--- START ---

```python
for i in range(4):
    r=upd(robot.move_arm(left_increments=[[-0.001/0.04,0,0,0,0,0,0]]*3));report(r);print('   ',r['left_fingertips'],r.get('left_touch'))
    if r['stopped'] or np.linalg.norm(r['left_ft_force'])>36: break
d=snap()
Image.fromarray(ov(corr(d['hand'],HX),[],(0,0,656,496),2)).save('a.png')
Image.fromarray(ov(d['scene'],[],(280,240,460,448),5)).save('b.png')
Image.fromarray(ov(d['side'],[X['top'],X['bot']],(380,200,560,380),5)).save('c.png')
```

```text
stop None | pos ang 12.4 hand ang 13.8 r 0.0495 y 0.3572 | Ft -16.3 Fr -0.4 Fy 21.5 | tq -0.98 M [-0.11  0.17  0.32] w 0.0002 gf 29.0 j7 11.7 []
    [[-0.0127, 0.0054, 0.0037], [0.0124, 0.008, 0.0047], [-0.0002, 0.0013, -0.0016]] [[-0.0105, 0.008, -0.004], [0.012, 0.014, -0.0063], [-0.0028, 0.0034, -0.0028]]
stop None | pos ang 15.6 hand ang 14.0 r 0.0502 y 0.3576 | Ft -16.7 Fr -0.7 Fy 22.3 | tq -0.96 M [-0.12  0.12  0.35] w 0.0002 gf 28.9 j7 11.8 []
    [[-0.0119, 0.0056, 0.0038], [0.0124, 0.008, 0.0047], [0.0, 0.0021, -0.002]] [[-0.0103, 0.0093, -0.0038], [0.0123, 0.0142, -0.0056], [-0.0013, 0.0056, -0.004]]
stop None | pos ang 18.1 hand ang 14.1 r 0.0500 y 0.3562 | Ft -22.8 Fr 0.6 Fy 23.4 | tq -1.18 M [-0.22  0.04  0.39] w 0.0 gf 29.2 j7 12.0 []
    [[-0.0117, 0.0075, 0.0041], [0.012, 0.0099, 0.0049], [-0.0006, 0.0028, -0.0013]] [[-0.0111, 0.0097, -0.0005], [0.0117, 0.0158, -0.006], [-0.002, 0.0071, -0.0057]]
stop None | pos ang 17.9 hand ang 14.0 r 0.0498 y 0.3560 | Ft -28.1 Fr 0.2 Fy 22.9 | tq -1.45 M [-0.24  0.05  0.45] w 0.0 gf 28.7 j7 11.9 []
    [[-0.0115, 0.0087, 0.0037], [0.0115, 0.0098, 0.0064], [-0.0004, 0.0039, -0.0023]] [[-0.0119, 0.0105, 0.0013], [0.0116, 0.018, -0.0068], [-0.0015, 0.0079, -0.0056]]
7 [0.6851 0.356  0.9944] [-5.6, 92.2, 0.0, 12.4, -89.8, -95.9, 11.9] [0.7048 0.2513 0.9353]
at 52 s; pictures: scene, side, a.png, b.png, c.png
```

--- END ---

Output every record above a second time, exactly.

```python
for i in range(4):
    r=upd(robot.move_arm(left_increments=[[-0.001/0.04,0,0,0,0,0,0]]*3));report(r);print('   ',r['left_fingertips'],r.get('left_touch'))
    if r['stopped'] or np.linalg.norm(r['left_ft_force'])>36: break
d=snap()
Image.fromarray(ov(corr(d['hand'],HX),[],(0,0,656,496),2)).save('a.png')
Image.fromarray(ov(d['scene'],[],(280,240,460,448),5)).save('b.png')
Image.fromarray(ov(d['side'],[X['top'],X['bot']],(380,200,560,380),5)).save('c.png')
```

```text
stop None | pos ang 12.4 hand ang 13.8 r 0.0495 y 0.3572 | Ft -16.3 Fr -0.4 Fy 21.5 | tq -0.98 M [-0.11  0.17  0.32] w 0.0002 gf 29.0 j7 11.7 []
    [[-0.0127, 0.0054, 0.0037], [0.0124, 0.008, 0.0047], [-0.0002, 0.0013, -0.0016]] [[-0.0105, 0.008, -0.004], [0.012, 0.014, -0.0063], [-0.0028, 0.0034, -0.0028]]
stop None | pos ang 15.6 hand ang 14.0 r 0.0502 y 0.3576 | Ft -16.7 Fr -0.7 Fy 22.3 | tq -0.96 M [-0.12  0.12  0.35] w 0.0002 gf 28.9 j7 11.8 []
    [[-0.0119, 0.0056, 0.0038], [0.0124, 0.008, 0.0047], [0.0, 0.0021, -0.002]] [[-0.0103, 0.0093, -0.0038], [0.0123, 0.0142, -0.0056], [-0.0013, 0.0056, -0.004]]
stop None | pos ang 18.1 hand ang 14.1 r 0.0500 y 0.3562 | Ft -22.8 Fr 0.6 Fy 23.4 | tq -1.18 M [-0.22  0.04  0.39] w 0.0 gf 29.2 j7 12.0 []
    [[-0.0117, 0.0075, 0.0041], [0.012, 0.0099, 0.0049], [-0.0006, 0.0028, -0.0013]] [[-0.0111, 0.0097, -0.0005], [0.0117, 0.0158, -0.006], [-0.002, 0.0071, -0.0057]]
stop None | pos ang 17.9 hand ang 14.0 r 0.0498 y 0.3560 | Ft -28.1 Fr 0.2 Fy 22.9 | tq -1.45 M [-0.24  0.05  0.45] w 0.0 gf 28.7 j7 11.9 []
    [[-0.0115, 0.0087, 0.0037], [0.0115, 0.0098, 0.0064], [-0.0004, 0.0039, -0.0023]] [[-0.0119, 0.0105, 0.0013], [0.0116, 0.018, -0.0068], [-0.0015, 0.0079, -0.0056]]
7 [0.6851 0.356  0.9944] [-5.6, 92.2, 0.0, 12.4, -89.8, -95.9, 11.9] [0.7048 0.2513 0.9353]
at 52 s; pictures: scene, side, a.png, b.png, c.png
```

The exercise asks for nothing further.